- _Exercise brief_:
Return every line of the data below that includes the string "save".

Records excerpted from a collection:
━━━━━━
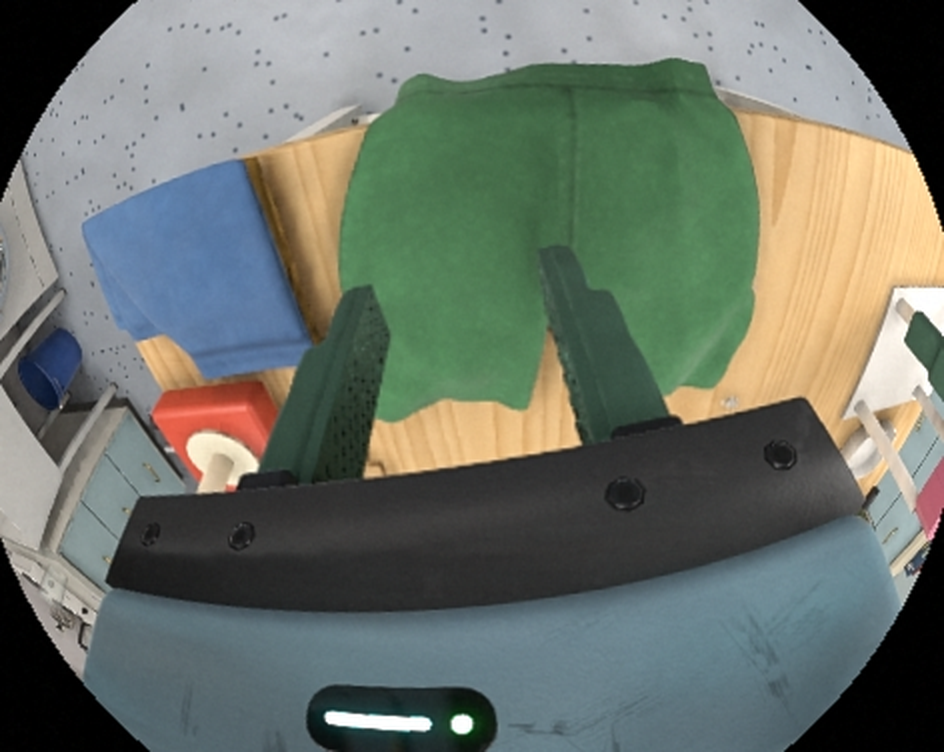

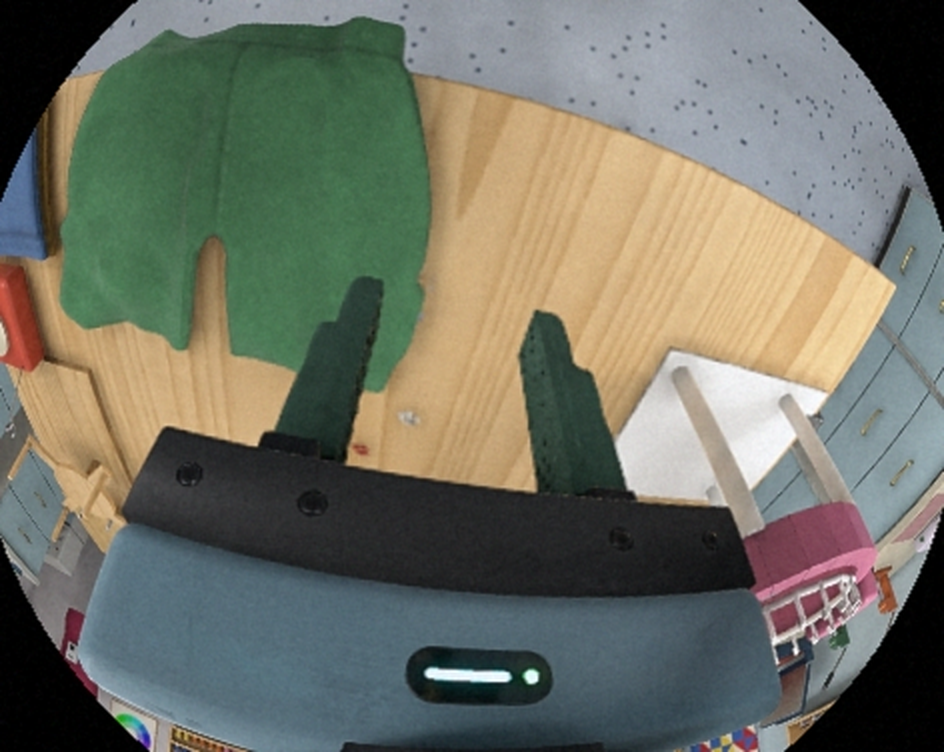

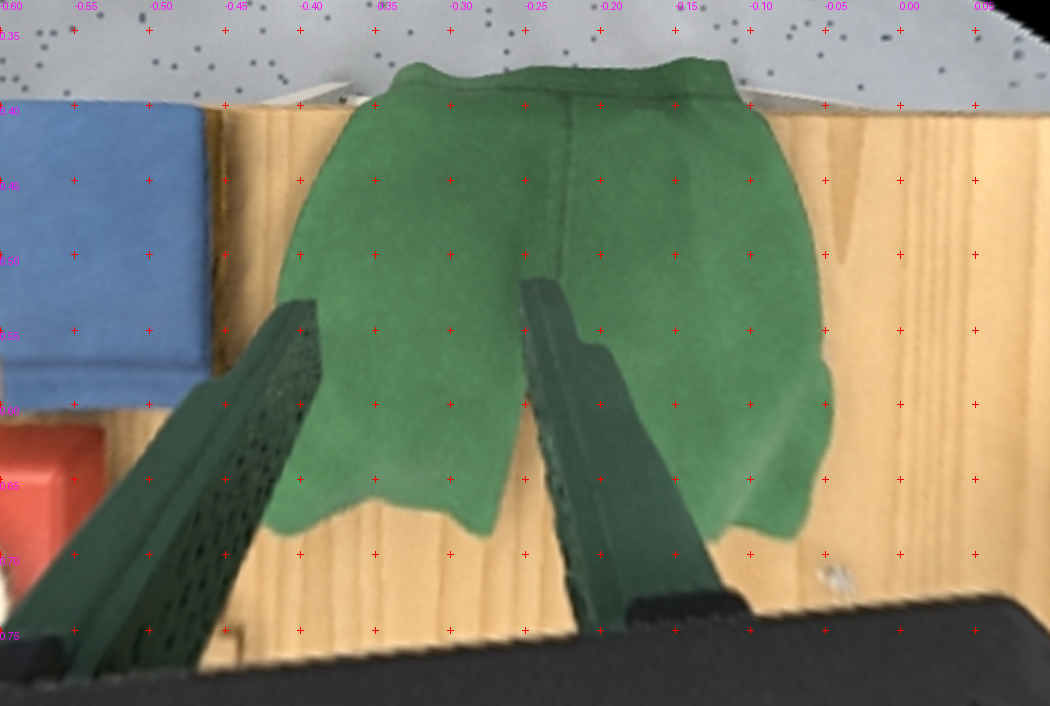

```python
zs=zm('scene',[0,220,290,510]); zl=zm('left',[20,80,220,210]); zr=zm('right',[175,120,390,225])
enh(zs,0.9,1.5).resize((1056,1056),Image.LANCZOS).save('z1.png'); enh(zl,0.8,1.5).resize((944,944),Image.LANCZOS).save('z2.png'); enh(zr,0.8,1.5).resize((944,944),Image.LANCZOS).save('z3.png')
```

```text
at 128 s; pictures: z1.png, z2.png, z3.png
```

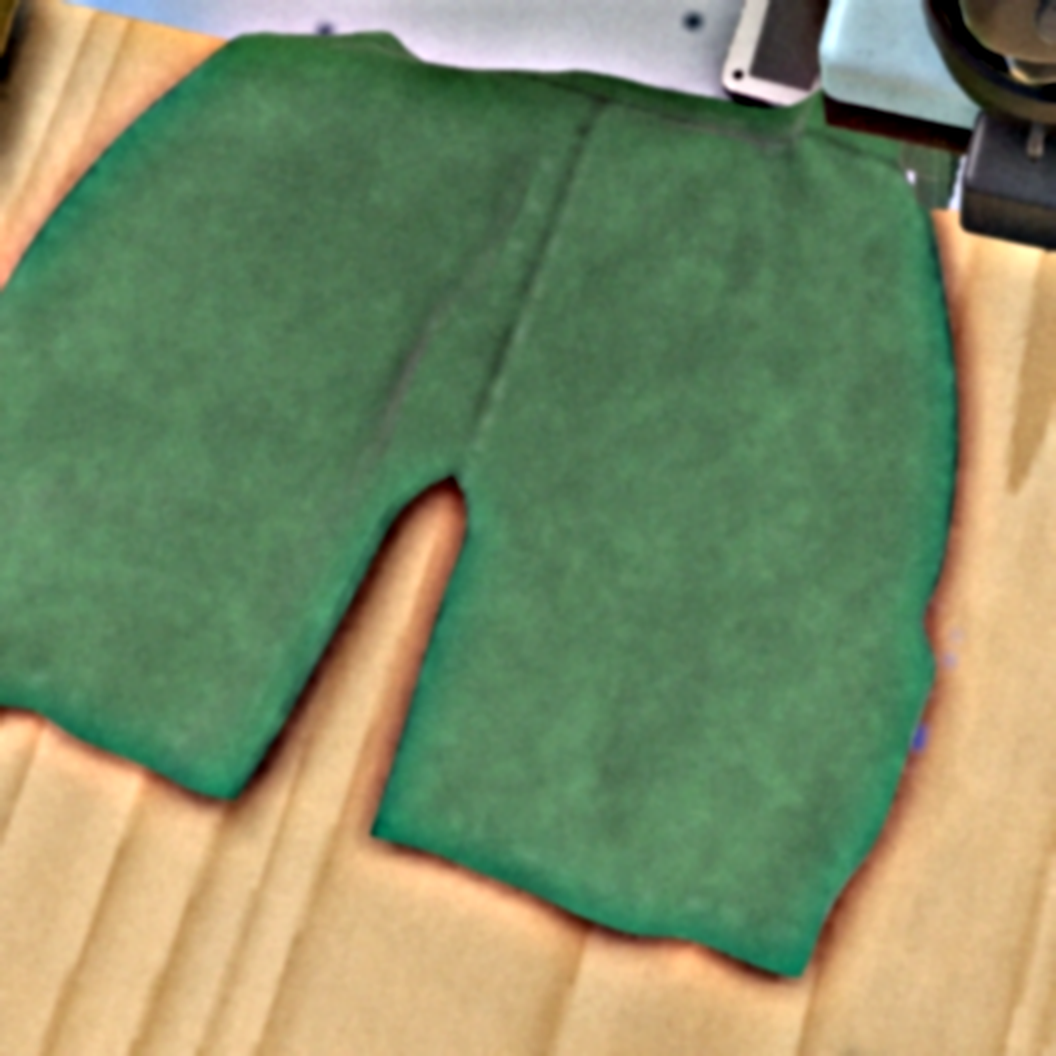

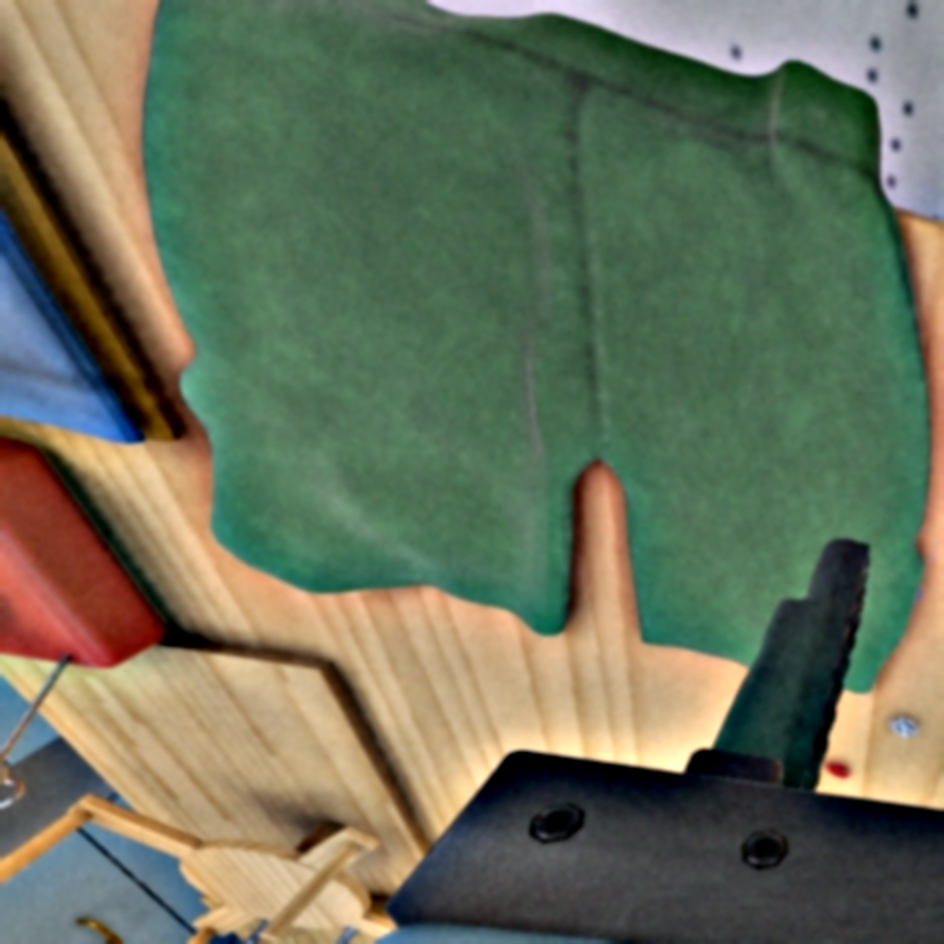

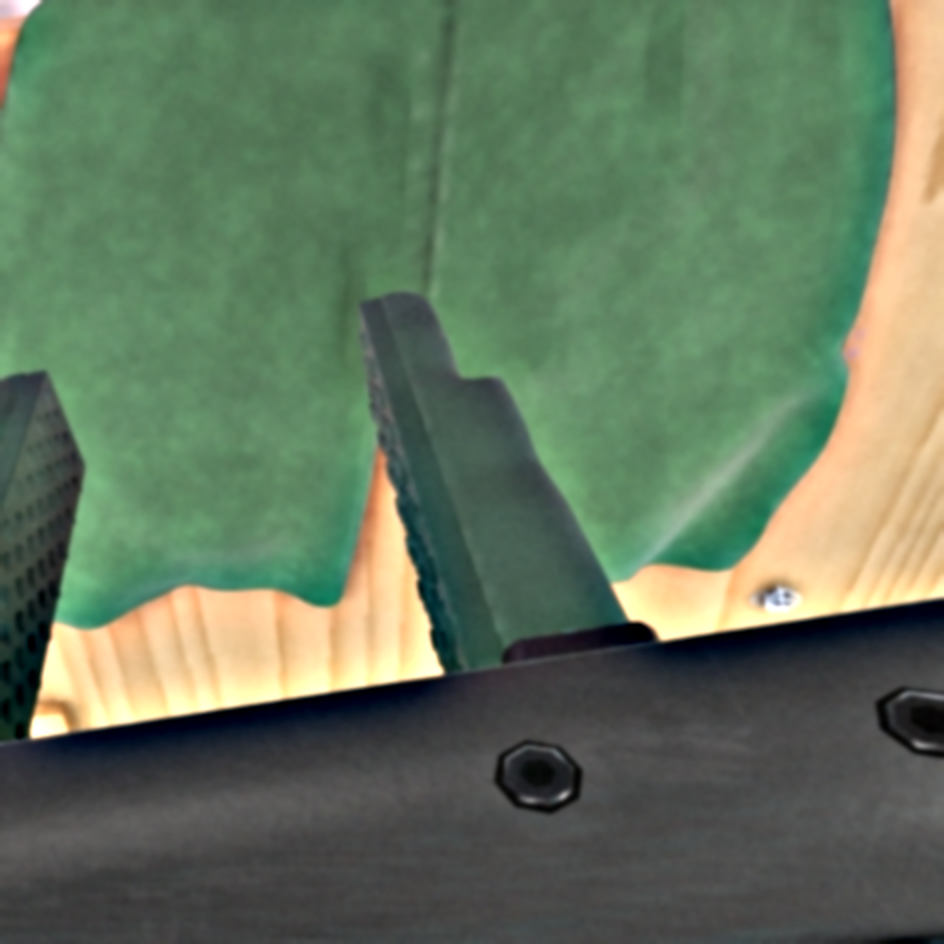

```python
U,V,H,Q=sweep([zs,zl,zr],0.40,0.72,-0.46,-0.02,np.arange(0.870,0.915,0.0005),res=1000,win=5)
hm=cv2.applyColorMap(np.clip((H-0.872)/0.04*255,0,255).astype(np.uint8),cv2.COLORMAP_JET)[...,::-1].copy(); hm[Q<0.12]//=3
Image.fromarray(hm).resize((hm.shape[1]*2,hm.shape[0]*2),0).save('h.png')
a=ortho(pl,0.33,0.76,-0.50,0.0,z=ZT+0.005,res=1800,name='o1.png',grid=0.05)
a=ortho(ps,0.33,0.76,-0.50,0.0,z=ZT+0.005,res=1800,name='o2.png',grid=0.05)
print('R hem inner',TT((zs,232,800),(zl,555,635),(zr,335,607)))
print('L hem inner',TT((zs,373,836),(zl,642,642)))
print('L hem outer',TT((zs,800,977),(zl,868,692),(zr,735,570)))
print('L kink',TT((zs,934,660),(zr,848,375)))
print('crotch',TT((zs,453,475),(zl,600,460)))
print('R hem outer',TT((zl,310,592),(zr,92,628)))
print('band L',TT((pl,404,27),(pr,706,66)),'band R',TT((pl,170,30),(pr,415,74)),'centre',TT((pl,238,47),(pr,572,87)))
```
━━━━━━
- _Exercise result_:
enh(zs,0.9,1.5).resize((1056,1056),Image.LANCZOS).save('z1.png'); enh(zl,0.8,1.5).resize((944,944),Image.LANCZOS).save('z2.png'); enh(zr,0.8,1.5).resize((944,944),Image.LANCZOS).save('z3.png')
Image.fromarray(hm).resize((hm.shape[1]*2,hm.shape[0]*2),0).save('h.png')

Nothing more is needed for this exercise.